Solution Approach 2:
The patent changes the parameters of training data by transforming real images into fake template images and fake labeled images through specific processing operations. This parameter transformation allows the system to create controlled training data with desired properties, improving image quality while automating the data preparation process and reducing overall complexity.
3Manufacturing precision
If fake template images and fake labeled images are generated and used for training, then training controllability and image quality improve, but the processing time and computational resources increase
Solution Approach 1:
The patent applies partial action by generating fake template images and fake labeled images selectively for the specific purpose of training the identity swapping model, rather than processing all possible images.

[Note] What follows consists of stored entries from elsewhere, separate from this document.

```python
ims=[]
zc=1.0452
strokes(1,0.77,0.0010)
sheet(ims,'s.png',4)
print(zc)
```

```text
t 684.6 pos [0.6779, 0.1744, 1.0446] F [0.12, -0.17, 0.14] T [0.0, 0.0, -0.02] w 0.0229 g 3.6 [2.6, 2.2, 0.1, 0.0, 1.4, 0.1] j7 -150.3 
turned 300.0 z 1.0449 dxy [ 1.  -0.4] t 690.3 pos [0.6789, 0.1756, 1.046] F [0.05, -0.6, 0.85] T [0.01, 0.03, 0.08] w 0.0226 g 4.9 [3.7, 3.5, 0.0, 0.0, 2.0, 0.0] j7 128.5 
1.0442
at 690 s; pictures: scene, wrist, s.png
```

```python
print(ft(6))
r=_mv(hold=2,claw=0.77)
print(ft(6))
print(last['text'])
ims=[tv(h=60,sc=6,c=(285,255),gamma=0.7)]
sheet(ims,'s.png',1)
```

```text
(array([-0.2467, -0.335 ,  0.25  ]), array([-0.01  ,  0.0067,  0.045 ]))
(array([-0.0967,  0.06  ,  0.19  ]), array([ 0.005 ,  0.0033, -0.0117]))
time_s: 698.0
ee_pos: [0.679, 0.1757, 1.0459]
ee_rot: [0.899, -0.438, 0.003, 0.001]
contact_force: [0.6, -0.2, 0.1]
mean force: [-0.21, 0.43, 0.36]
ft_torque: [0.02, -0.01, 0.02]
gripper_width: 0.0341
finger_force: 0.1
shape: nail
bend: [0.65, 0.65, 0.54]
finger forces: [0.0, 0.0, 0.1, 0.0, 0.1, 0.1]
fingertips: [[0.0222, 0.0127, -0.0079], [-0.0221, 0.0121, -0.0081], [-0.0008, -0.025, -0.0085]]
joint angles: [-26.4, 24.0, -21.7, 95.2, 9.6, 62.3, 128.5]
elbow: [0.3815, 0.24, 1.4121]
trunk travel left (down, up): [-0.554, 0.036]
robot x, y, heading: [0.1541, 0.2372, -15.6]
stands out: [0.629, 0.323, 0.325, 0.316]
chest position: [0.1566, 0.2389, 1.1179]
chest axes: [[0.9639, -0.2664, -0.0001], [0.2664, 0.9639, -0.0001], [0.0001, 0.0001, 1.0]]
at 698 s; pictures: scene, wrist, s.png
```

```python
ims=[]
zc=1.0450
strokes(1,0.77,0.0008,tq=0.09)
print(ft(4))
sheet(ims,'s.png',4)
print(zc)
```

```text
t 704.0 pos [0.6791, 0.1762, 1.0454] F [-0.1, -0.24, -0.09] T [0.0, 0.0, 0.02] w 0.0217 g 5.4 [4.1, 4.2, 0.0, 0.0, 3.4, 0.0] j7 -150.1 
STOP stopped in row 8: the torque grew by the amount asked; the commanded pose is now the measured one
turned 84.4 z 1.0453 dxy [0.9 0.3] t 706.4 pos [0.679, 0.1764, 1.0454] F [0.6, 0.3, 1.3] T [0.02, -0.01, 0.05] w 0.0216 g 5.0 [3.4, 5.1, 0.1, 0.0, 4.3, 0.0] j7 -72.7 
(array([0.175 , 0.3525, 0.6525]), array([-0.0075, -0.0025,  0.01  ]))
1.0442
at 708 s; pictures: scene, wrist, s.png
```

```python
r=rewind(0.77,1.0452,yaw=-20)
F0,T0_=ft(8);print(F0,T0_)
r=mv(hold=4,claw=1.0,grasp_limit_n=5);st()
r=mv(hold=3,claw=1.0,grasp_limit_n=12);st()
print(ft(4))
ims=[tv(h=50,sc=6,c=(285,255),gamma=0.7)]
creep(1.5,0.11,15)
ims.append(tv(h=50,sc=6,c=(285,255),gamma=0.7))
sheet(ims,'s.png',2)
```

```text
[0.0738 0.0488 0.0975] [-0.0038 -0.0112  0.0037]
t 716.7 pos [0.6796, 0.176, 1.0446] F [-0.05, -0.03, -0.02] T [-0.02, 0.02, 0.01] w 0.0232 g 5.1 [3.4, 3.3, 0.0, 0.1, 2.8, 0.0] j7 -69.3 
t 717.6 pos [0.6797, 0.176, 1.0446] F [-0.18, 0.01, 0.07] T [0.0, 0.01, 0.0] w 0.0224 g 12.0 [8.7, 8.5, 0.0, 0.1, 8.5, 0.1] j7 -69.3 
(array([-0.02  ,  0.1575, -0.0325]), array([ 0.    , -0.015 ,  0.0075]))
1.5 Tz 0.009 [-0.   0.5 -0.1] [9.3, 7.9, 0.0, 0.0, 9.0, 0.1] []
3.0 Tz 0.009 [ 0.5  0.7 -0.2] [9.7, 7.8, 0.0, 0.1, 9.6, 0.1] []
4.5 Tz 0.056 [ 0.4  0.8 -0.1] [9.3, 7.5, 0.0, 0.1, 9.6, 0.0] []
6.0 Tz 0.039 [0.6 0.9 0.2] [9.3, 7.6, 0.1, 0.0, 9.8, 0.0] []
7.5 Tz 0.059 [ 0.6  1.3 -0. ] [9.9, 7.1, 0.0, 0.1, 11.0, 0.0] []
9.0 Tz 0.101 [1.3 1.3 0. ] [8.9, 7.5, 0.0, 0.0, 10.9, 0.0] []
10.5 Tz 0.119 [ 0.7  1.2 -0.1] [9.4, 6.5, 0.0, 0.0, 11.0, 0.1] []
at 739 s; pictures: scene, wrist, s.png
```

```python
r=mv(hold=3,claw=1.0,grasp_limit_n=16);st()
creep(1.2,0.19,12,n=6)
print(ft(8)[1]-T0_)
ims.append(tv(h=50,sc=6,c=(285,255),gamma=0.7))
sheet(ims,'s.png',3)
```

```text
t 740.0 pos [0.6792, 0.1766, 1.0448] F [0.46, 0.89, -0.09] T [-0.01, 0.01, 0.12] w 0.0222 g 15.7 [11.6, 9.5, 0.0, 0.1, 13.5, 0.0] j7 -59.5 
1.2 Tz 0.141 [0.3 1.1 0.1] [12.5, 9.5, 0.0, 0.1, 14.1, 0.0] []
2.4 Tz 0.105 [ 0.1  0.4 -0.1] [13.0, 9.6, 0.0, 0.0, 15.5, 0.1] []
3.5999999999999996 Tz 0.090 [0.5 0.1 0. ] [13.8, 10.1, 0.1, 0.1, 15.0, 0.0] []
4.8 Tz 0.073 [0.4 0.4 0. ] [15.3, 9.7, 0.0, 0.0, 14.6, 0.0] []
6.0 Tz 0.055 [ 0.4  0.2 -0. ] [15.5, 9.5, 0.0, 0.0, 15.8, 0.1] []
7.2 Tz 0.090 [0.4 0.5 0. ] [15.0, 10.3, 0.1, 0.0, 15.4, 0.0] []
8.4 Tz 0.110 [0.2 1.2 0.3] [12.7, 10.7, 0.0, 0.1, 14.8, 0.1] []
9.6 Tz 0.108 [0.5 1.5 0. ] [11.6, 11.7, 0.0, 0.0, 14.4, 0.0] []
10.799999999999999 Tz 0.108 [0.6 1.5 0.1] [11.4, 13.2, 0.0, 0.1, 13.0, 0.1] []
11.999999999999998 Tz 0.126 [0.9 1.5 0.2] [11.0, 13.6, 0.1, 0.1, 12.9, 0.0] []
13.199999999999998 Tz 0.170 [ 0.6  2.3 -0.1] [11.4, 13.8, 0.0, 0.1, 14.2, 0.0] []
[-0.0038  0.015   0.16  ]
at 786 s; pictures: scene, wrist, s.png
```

This targeted approach maintains high training controllability and image quality while limiting the additional processing time to only the necessary subset of images required for effective training.
Data Source
AI summary
An image processing method including obtaining a fake template sample group comprising a first source image, a real labeled image, and a fake template image, inputting the fake template image into an identity swapping model to obtain a first identity swapping image of the fake template image, obtaining a fake labeled sample group comprising a second source image, a real template image, and a fake labeled image, the fake labeled image being based on identity swapping processing of the real template image, inputting the real template image into the identity swapping model to obtain a second identity swapping image of the real template image, and training the identity swapping model based on the fake template sample group, the first identity swapping image, the fake labeled sample group, and the second identity swapping image to generate a trained identity swapping model.